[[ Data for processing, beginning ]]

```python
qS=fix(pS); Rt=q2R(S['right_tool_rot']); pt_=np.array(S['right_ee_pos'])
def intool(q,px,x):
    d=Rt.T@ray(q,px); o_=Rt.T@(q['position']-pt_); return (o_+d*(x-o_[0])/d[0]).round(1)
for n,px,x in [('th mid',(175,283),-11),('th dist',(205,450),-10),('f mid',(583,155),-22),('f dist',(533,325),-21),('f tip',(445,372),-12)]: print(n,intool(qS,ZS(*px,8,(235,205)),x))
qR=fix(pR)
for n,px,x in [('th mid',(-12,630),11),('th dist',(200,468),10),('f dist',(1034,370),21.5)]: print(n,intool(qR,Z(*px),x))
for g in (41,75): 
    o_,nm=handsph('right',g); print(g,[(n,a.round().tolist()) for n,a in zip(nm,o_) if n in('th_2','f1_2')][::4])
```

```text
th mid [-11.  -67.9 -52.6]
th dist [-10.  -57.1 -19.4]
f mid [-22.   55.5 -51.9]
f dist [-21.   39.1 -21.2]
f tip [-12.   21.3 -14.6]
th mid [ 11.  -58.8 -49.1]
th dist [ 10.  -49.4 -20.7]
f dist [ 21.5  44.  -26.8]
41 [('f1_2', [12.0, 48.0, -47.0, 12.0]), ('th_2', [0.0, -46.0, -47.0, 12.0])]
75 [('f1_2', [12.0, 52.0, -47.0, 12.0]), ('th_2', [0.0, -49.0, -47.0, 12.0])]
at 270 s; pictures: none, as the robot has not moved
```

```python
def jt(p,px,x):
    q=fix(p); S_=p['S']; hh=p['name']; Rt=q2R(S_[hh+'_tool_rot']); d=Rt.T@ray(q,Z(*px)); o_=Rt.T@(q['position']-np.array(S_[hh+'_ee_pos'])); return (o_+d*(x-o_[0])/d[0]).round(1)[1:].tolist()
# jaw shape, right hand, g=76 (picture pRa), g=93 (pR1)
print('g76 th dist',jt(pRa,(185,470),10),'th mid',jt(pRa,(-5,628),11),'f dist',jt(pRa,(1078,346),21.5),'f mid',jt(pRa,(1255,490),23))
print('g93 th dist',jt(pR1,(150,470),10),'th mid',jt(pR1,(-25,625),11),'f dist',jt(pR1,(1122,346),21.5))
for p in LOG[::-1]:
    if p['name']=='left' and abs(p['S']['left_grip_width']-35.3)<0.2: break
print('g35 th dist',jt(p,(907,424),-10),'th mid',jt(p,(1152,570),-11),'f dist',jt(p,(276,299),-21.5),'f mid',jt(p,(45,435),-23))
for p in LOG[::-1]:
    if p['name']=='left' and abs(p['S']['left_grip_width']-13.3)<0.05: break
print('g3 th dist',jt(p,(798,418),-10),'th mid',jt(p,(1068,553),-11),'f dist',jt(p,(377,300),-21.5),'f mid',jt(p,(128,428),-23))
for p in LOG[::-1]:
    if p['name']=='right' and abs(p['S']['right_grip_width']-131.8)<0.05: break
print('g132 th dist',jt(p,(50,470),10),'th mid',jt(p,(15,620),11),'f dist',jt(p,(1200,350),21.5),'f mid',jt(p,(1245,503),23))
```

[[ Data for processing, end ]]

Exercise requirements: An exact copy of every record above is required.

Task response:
```python
qS=fix(pS); Rt=q2R(S['right_tool_rot']); pt_=np.array(S['right_ee_pos'])
def intool(q,px,x):
    d=Rt.T@ray(q,px); o_=Rt.T@(q['position']-pt_); return (o_+d*(x-o_[0])/d[0]).round(1)
for n,px,x in [('th mid',(175,283),-11),('th dist',(205,450),-10),('f mid',(583,155),-22),('f dist',(533,325),-21),('f tip',(445,372),-12)]: print(n,intool(qS,ZS(*px,8,(235,205)),x))
qR=fix(pR)
for n,px,x in [('th mid',(-12,630),11),('th dist',(200,468),10),('f dist',(1034,370),21.5)]: print(n,intool(qR,Z(*px),x))
for g in (41,75): 
    o_,nm=handsph('right',g); print(g,[(n,a.round().tolist()) for n,a in zip(nm,o_) if n in('th_2','f1_2')][::4])
```

```text
th mid [-11.  -67.9 -52.6]
th dist [-10.  -57.1 -19.4]
f mid [-22.   55.5 -51.9]
f dist [-21.   39.1 -21.2]
f tip [-12.   21.3 -14.6]
th mid [ 11.  -58.8 -49.1]
th dist [ 10.  -49.4 -20.7]
f dist [ 21.5  44.  -26.8]
41 [('f1_2', [12.0, 48.0, -47.0, 12.0]), ('th_2', [0.0, -46.0, -47.0, 12.0])]
75 [('f1_2', [12.0, 52.0, -47.0, 12.0]), ('th_2', [0.0, -49.0, -47.0, 12.0])]
at 270 s; pictures: none, as the robot has not moved
```

```python
def jt(p,px,x):
    q=fix(p); S_=p['S']; hh=p['name']; Rt=q2R(S_[hh+'_tool_rot']); d=Rt.T@ray(q,Z(*px)); o_=Rt.T@(q['position']-np.array(S_[hh+'_ee_pos'])); return (o_+d*(x-o_[0])/d[0]).round(1)[1:].tolist()
# jaw shape, right hand, g=76 (picture pRa), g=93 (pR1)
print('g76 th dist',jt(pRa,(185,470),10),'th mid',jt(pRa,(-5,628),11),'f dist',jt(pRa,(1078,346),21.5),'f mid',jt(pRa,(1255,490),23))
print('g93 th dist',jt(pR1,(150,470),10),'th mid',jt(pR1,(-25,625),11),'f dist',jt(pR1,(1122,346),21.5))
for p in LOG[::-1]:
    if p['name']=='left' and abs(p['S']['left_grip_width']-35.3)<0.2: break
print('g35 th dist',jt(p,(907,424),-10),'th mid',jt(p,(1152,570),-11),'f dist',jt(p,(276,299),-21.5),'f mid',jt(p,(45,435),-23))
for p in LOG[::-1]:
    if p['name']=='left' and abs(p['S']['left_grip_width']-13.3)<0.05: break
print('g3 th dist',jt(p,(798,418),-10),'th mid',jt(p,(1068,553),-11),'f dist',jt(p,(377,300),-21.5),'f mid',jt(p,(128,428),-23))
for p in LOG[::-1]:
    if p['name']=='right' and abs(p['S']['right_grip_width']-131.8)<0.05: break
print('g132 th dist',jt(p,(50,470),10),'th mid',jt(p,(15,620),11),'f dist',jt(p,(1200,350),21.5),'f mid',jt(p,(1245,503),23))
```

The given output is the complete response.